Gerday Amandine, Lourtie Amélie, Pirard Céline, Laurent Pascale, Wyns Christine, Jadoul Pascale, Squifflet Jean-Luc, Dolmans Marie-Madeleine, Van Gossum Jean-Paul, Hammer Frank, Luyckx Mathieu
Department of Gynaecology and Andrology, Cliniques Universitaires Saint Luc, Woluwe-Saint-Lambert, Belgium.
Institut de Recherche Clinique Pôle GYNE, Catholic University of Louvain, Brussels, Belgium.
Front Med (Lausanne). 2020 Nov 3;7:564764. doi: 10.3389/fmed.2020.564764. eCollection 2020.

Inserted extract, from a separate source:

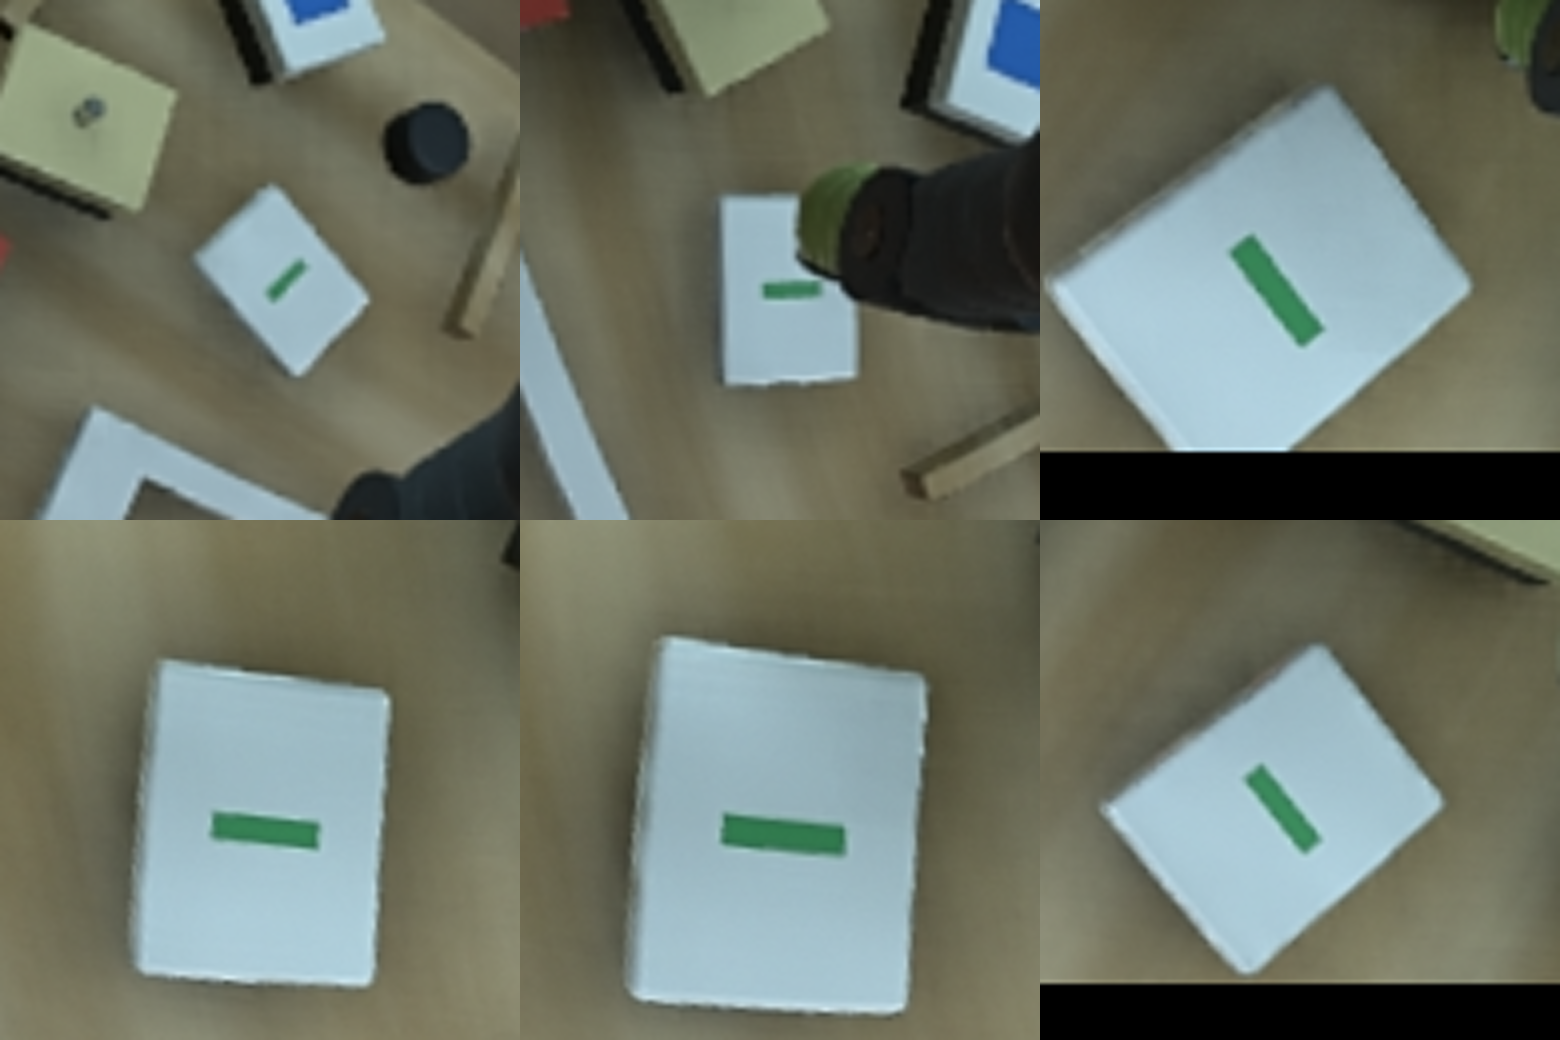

Ectopic pregnancy within Cesarean section scars is a rare condition. Late diagnosis carries significant risk of bleeding with poor prognosis for survival. There is no consensus on the management of this type of pregnancy. Historically, our facility offered an intra-muscular injection of methotrexate that resulted in a significant failure rate and later need for surgery. We hypothesized that injecting methotrexate directly into the gestational sac would improve the success rate of the treatment. This retrospective, uni-centric study examined nine patients aged between 33 and 42 years (mean age = 36.5 years) with Cesarean scar ectopic pregnancy (CSEP) between 2010 and 2018. CSEP was diagnosed by transvaginal ultrasound at a mean gestational age of 8w0/7. CSEP was treated under general anesthetic by ultrasound-guided methotrexate injection directly into the gestational sac. HCG levels and subsequent childbearing were monitored post-treatment. Half of the patients were asymptomatic at the time of diagnosis. All patients tolerated treatment well and all ectopic pregnancies were successfully removed. HCG levels returned to negative within 3 months without additional medical or surgical intervention. The post-treatment pregnancy rate was 50%. Our findings indicate that local ultrasound-guided injection of methotrexate into the gestational sac is a safe and effective therapeutic approach when performed by a trained team on a hemodynamically stable patient in the early stages of CSEP.
剖宫产瘢痕部位的异位妊娠是一种罕见情况。晚期诊断会带来大出血的重大风险,生存预后较差。对于这类妊娠的处理尚无共识。从历史上看,我们机构曾采用肌内注射甲氨蝶呤的方法,但失败率很高,且后期仍需手术。我们推测将甲氨蝶呤直接注射到妊娠囊中会提高治疗成功率。这项回顾性、单中心研究调查了2010年至2018年间9例年龄在33至42岁(平均年龄 = 36.5岁)的剖宫产瘢痕部位异位妊娠(CSEP)患者。通过经阴道超声诊断CSEP,平均孕周为8周0/7天。在全身麻醉下,通过超声引导将甲氨蝶呤直接注射到妊娠囊中对CSEP进行治疗。治疗后监测血HCG水平及后续生育情况。一半患者在诊断时无症状。所有患者对治疗耐受性良好,所有异位妊娠均成功清除。无需额外的药物或手术干预,血HCG水平在3个月内恢复至阴性。治疗后的妊娠率为50%。我们的研究结果表明,由训练有素的团队对血流动力学稳定的CSEP早期患者进行局部超声引导下将甲氨蝶呤注射到妊娠囊中是一种安全有效的治疗方法。